KBRN,Gunungsitoli : Dalam upaya meningkatkan pemahaman menghadapi bencana kebakaran, petugas Lapas Kelas IIB Gunungsitoli dan warga binaan pemasyarakatan mendapat bekal pelatihan sekaligus simulasi penanganan kebakaran dari petugas Dinas pemadam kebakaran kota Gunungsitoli.

Pelatihan dan simulasi dalam menghadapi bencana kebakaran tersebut tindak lanjut dalam kesiapsiagaan pasca tragedi kematian puluhan WBP di Lapas Tangerang menjadi pukulan telak yang perlu ada antisipasi di setiap lembaga pemasyarakat termasuk di Lapas Gunungsitoli.

Kepala Lembaga Pemasyarakatan kelas IIB Gunungsitoli Soetopo Barutu,S.Sos,M.Si kepada RRI.co.id mengatakan bahwa simulasi ini adalah untuk memberikan pemahaman kebencanaan serta mengurangi dampak resiko dari bencana, dan kesiapsiagaan baik terhadap petugas maupun warga binaan sendiri.

“ Oleh karena itulah Lapas Gunungsitoli berkoordinasi dan bekerjasama dengan Dinas Pemadam Kebakaran Kota Gunungsitoli, diharapkan dengan simulasi ini dapat mengurangi resiko kebakaran didalam Lapas Gunungsitoli ” Ujarnya (Sabtu/25/9/2021)
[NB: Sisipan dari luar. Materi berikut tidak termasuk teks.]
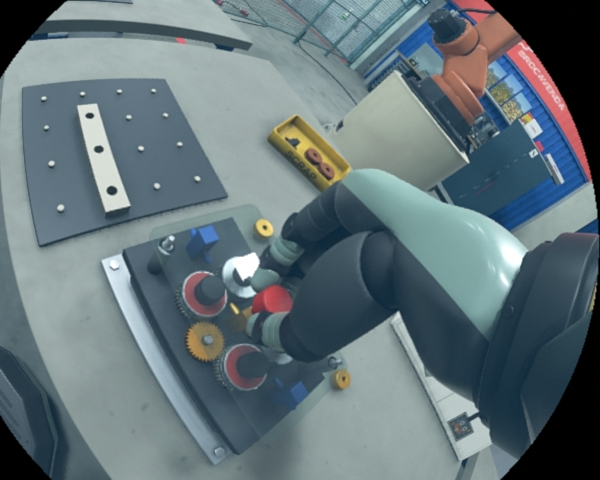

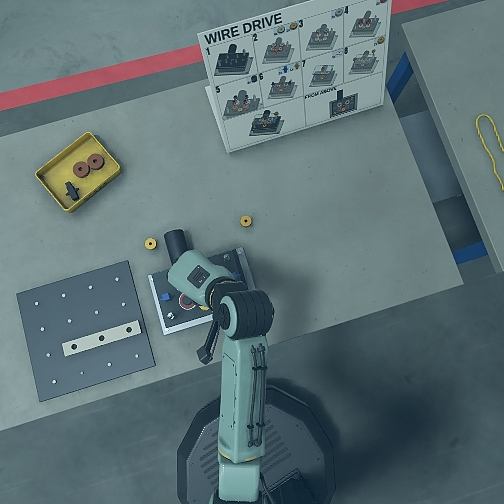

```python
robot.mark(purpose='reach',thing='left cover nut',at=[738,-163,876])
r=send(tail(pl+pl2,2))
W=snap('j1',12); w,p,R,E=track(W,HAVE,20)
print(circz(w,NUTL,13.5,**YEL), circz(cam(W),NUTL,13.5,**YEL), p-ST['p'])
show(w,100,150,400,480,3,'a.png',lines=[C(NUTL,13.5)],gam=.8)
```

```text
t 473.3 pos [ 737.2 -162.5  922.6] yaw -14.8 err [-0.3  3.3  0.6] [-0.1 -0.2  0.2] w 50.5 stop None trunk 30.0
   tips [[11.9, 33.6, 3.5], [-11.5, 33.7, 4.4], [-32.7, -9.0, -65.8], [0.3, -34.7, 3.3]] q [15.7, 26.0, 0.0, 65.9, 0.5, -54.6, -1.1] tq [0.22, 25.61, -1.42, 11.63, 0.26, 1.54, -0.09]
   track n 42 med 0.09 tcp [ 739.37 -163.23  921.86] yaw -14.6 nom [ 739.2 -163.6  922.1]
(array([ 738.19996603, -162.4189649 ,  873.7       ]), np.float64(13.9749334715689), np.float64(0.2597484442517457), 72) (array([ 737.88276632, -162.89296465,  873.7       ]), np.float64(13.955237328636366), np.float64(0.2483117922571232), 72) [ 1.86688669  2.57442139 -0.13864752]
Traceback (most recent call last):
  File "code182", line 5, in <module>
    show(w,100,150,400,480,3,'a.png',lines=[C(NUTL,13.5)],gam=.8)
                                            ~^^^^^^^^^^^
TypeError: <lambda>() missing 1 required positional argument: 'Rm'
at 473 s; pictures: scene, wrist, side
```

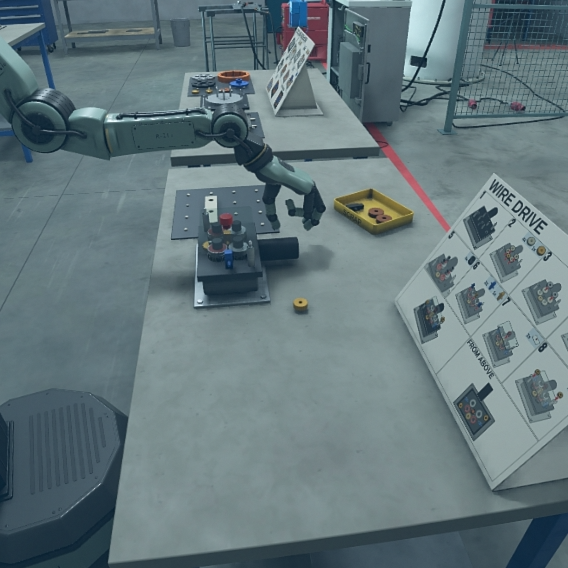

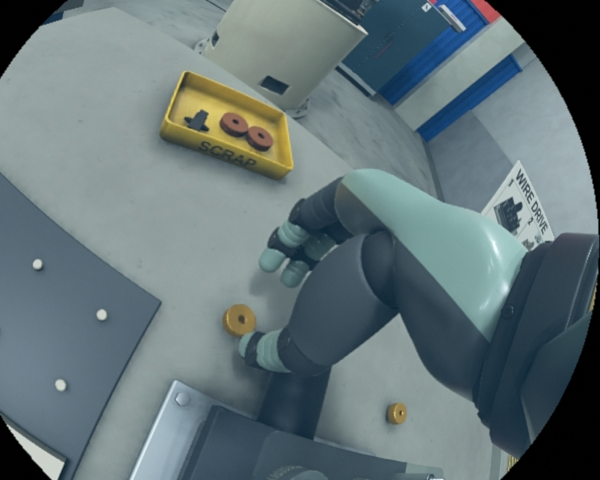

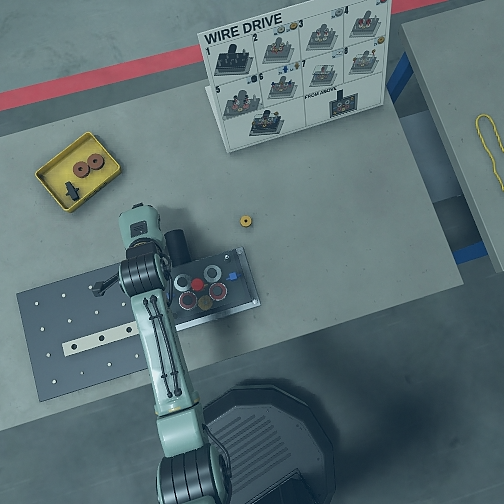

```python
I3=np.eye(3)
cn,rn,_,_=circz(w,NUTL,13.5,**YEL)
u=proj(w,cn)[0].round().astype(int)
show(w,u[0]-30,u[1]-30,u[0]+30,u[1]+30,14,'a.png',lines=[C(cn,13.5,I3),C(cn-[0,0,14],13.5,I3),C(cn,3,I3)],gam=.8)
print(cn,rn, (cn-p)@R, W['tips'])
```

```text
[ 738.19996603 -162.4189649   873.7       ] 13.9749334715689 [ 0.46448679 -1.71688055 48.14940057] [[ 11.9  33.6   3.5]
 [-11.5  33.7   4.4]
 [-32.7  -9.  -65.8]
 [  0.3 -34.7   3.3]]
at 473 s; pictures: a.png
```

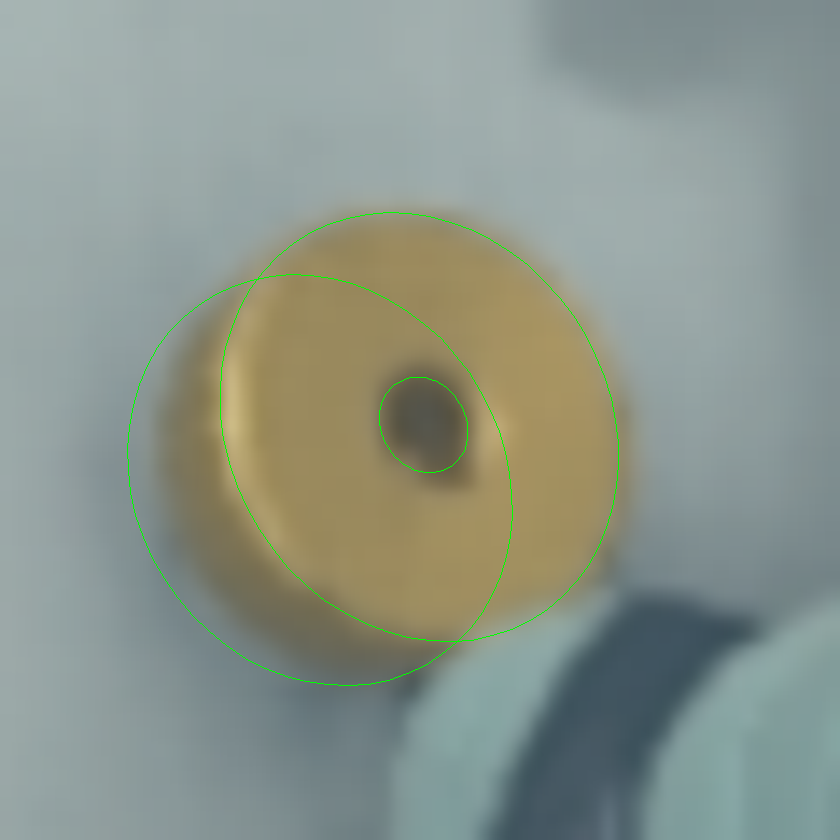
Lebih lanjut dikatakannya, dengan pengetahuan dalam simulasi yang diterima, petugas maupun warga binaan memiliki informasi dan pengetahuan hal menanggulangi kebakaran dan tidak tidak tertutup kemungkinan bisa menjadi relawan tanggap bencana atau Tagana dari Warga Binaan Pemasyarakatan.

“ kita tidak mengharapkan bencana. namun setidaknya kita memahami hal ancaman bencana didalam Lapas melalui mitigasi bencana. disamping itu kami dari Lapas sedang mempersiapkan sarana wajib untuk pencegahan kebakaran, seperti APAR, Karung Goni, tangga dan memasang banner himbauan waspada bencana yang dipasang di area umum termasuk stiker  waspada pengunaan alat elektronik di ruangan kerja terutama usai tutup kantor ” Jelas Soetopo.